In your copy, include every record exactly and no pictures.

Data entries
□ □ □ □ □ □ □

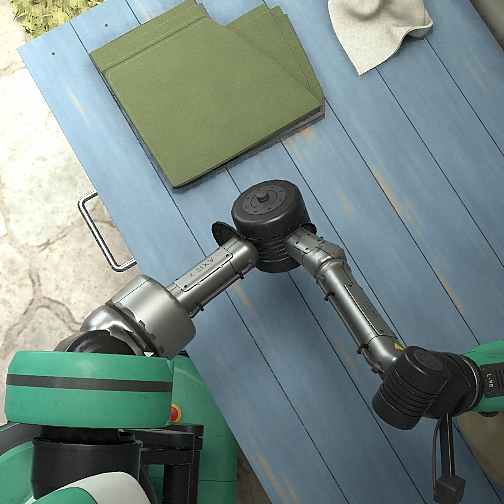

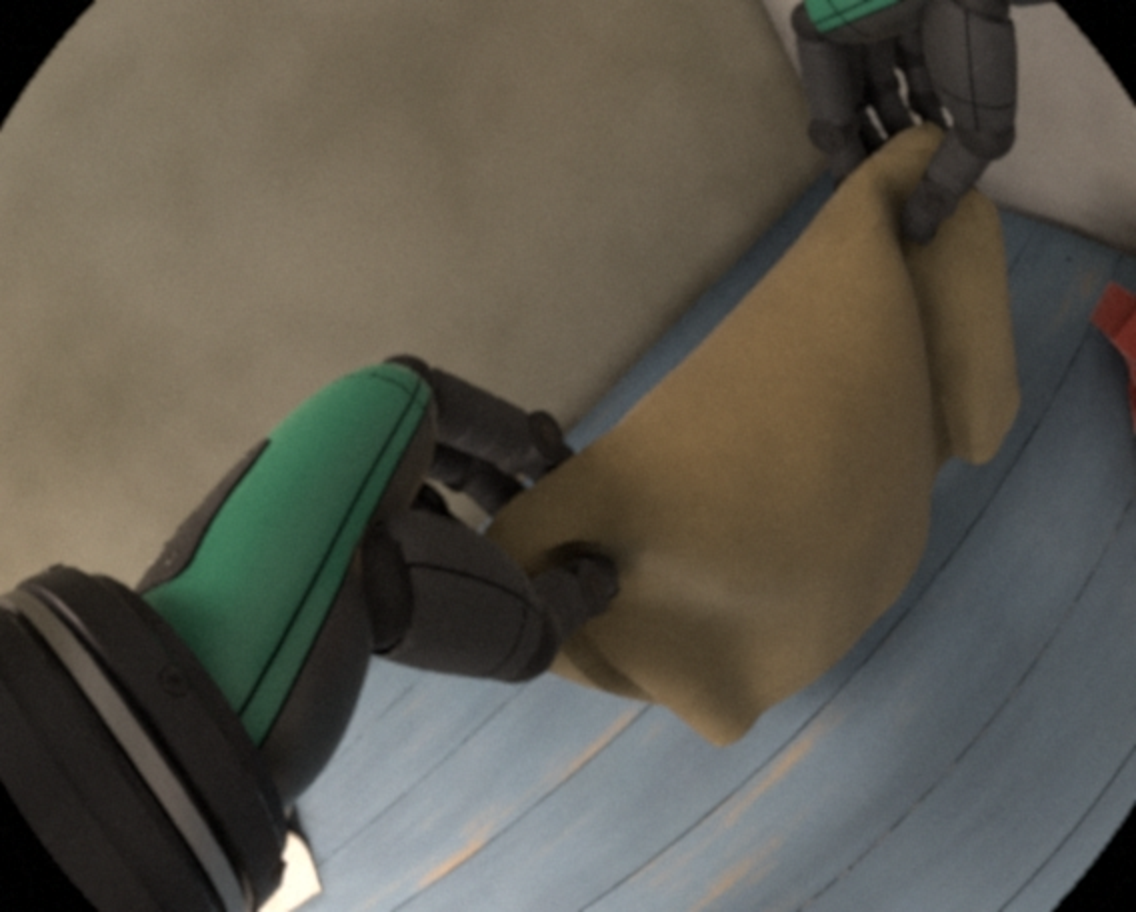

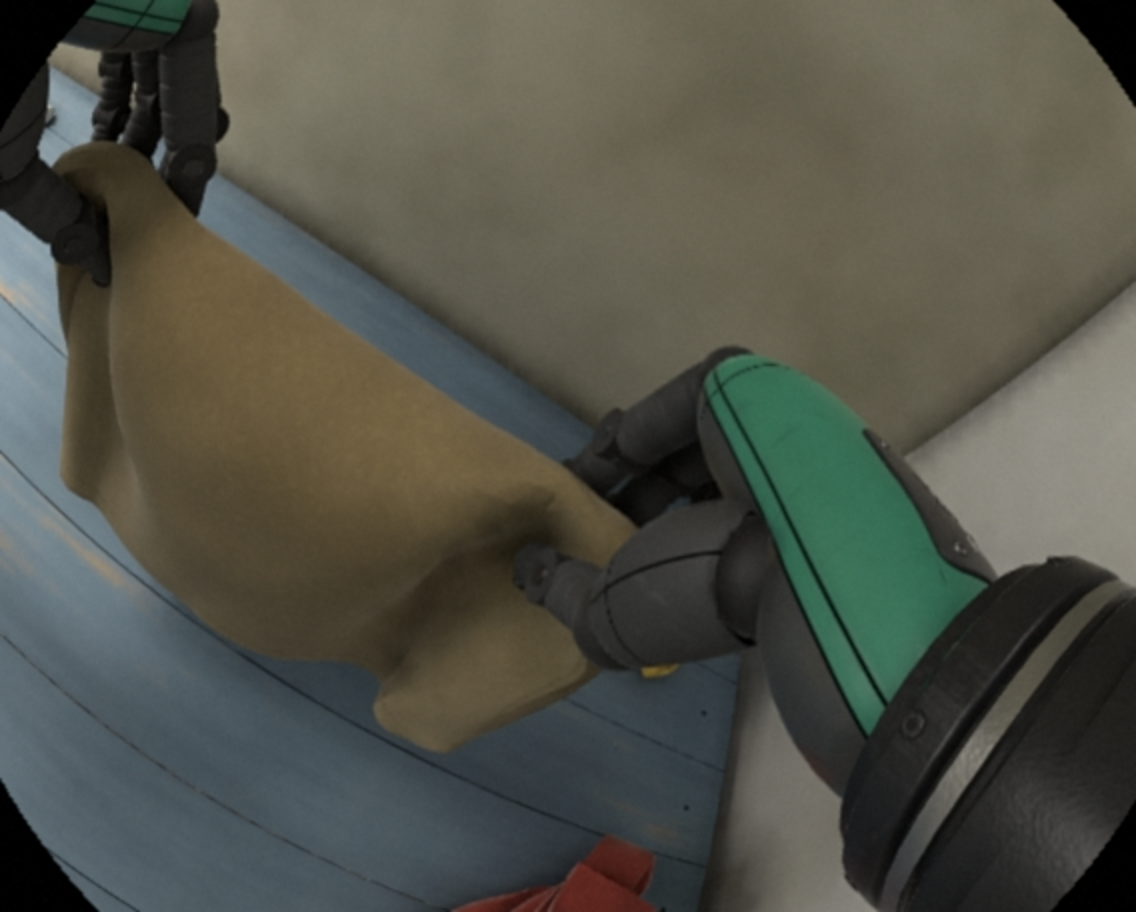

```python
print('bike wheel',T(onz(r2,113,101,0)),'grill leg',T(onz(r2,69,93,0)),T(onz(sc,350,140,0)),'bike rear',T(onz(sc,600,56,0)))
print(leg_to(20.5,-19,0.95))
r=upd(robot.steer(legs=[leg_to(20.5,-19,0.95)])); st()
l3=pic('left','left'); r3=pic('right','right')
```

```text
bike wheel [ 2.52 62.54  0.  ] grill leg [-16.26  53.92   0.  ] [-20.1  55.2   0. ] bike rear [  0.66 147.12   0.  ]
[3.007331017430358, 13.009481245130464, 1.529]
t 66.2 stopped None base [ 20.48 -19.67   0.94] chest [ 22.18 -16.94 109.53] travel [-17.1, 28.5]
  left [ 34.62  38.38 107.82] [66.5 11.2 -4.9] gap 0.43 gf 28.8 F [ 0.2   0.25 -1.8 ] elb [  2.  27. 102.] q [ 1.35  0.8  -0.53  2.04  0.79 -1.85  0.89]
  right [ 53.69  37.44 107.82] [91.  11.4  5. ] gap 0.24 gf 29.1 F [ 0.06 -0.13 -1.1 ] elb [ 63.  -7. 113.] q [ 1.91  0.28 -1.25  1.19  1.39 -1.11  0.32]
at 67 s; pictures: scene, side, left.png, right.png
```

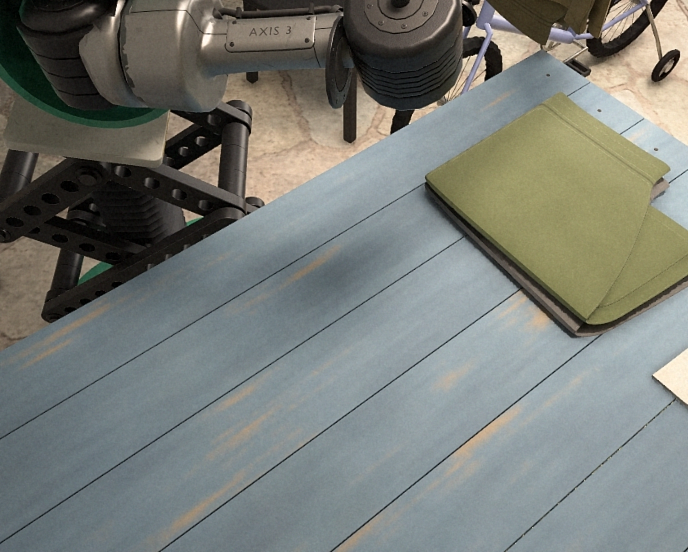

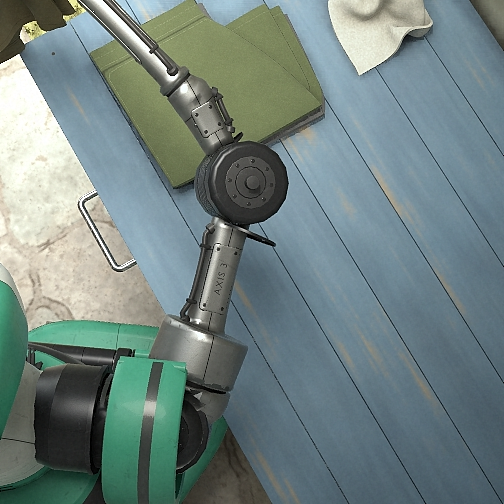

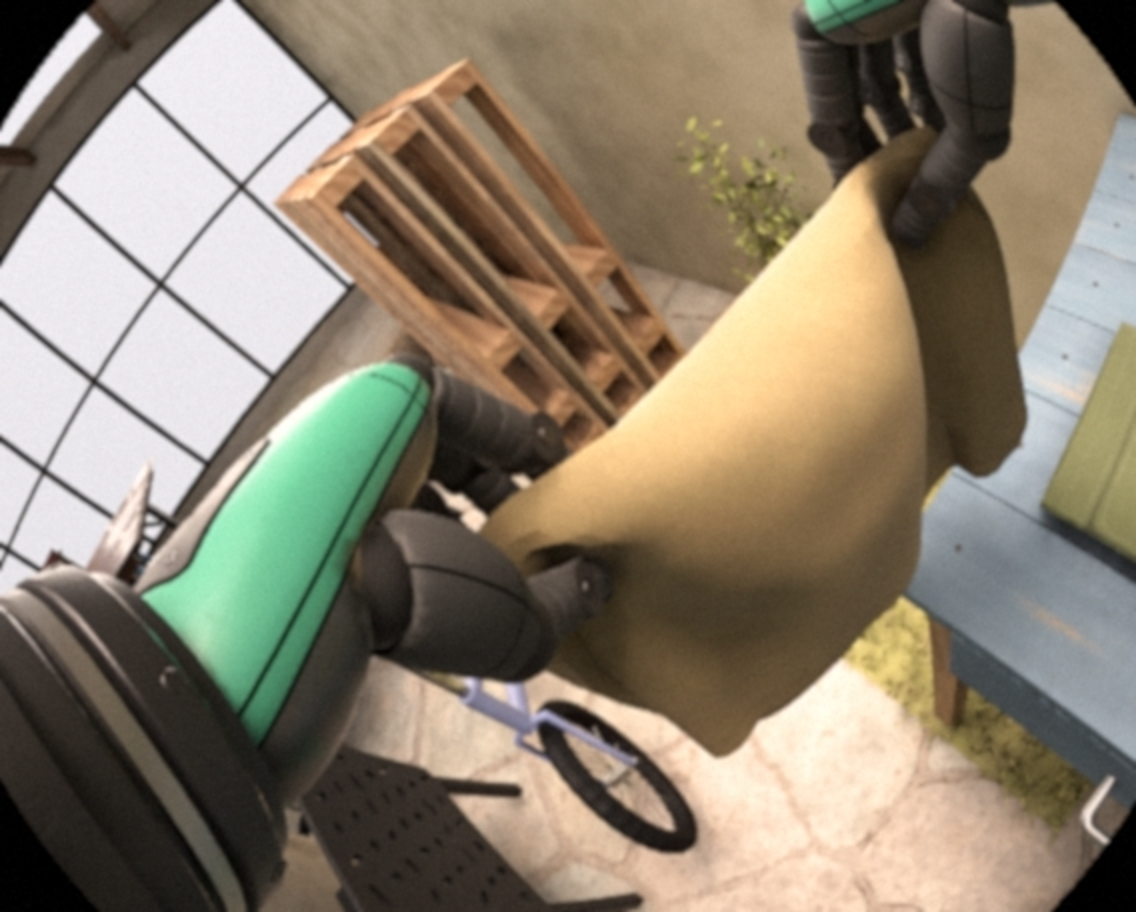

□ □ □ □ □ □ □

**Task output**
```python
print('bike wheel',T(onz(r2,113,101,0)),'grill leg',T(onz(r2,69,93,0)),T(onz(sc,350,140,0)),'bike rear',T(onz(sc,600,56,0)))
print(leg_to(20.5,-19,0.95))
r=upd(robot.steer(legs=[leg_to(20.5,-19,0.95)])); st()
l3=pic('left','left'); r3=pic('right','right')
```

```text
bike wheel [ 2.52 62.54  0.  ] grill leg [-16.26  53.92   0.  ] [-20.1  55.2   0. ] bike rear [  0.66 147.12   0.  ]
[3.007331017430358, 13.009481245130464, 1.529]
t 66.2 stopped None base [ 20.48 -19.67   0.94] chest [ 22.18 -16.94 109.53] travel [-17.1, 28.5]
  left [ 34.62  38.38 107.82] [66.5 11.2 -4.9] gap 0.43 gf 28.8 F [ 0.2   0.25 -1.8 ] elb [  2.  27. 102.] q [ 1.35  0.8  -0.53  2.04  0.79 -1.85  0.89]
  right [ 53.69  37.44 107.82] [91.  11.4  5. ] gap 0.24 gf 29.1 F [ 0.06 -0.13 -1.1 ] elb [ 63.  -7. 113.] q [ 1.91  0.28 -1.25  1.19  1.39 -1.11  0.32]
at 67 s; pictures: scene, side, left.png, right.png
```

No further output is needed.